Here is what transpired.

India’s Crypto Tax Talks Add Momentum To Asian Crypto Policy Reforms

The Central Board of Direct Taxes (CBDT), India’s direct tax authority, has reportedly consulted domestic crypto platforms regarding its current virtual digital asset (VDA) framework, according to a local report published on 18 August 2025.

Industry insiders revealed that the CBDT questioned the effectiveness of the current taxation system on crypto and sought input on whether they require a standalone legal regime.

The focus seems to be on the 1% tax that authorities deduct at source (TDS) on crypto trades, the restrictions on loss offsetting, and the ambiguity around offshore transactions.
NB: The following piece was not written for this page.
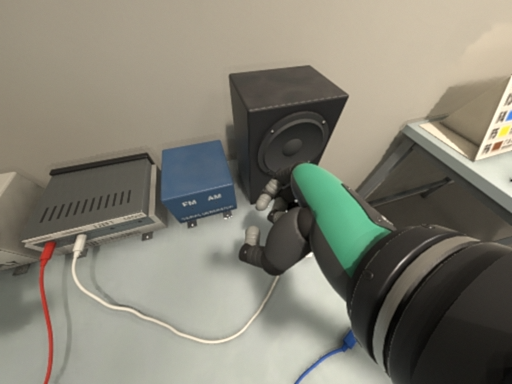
The CBDT further requested inputs regarding the shortlisting of government agencies that would oversee the development of the new crypto framework.
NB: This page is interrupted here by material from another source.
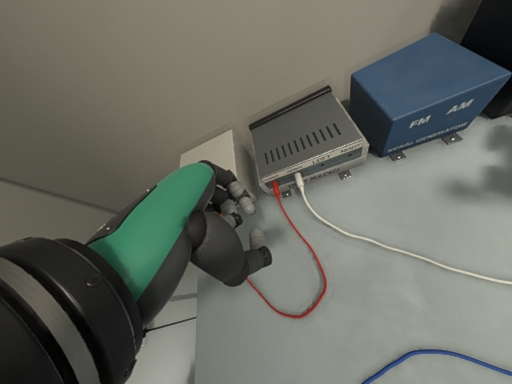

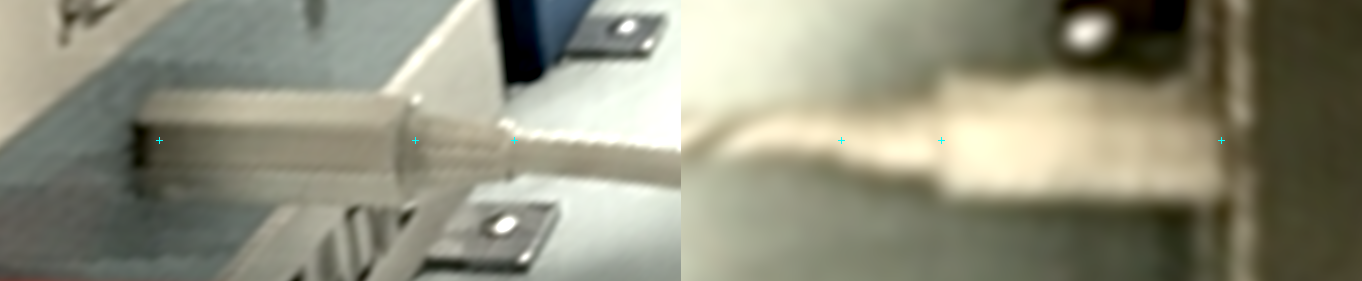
https://twitter.com/tanveeralam777/status/1957777892768624737?ref_src=twsrc%5Etfw” rel=”nofollow” target=”_blank

The taxation body has asked stakeholders in India’s crypto scene to provide data on crypto-related capital flight, particularly the volume of trading that has moved offshore due to heavy taxation, regulatory blind spots, and liquidity constraints.

Authorities also requested a comparison with other jurisdictions to assess India’s standing on tax competitiveness.

Additionally, the CBDT requested info on peculiarities of TDS’s implementation, including identifying counterparties’ residency, valuing assets in volatile markets, and reconciling peer-to-peer trades.

If further asked, whether the TDS implementation should vary across retail investors, institutional players and market makers.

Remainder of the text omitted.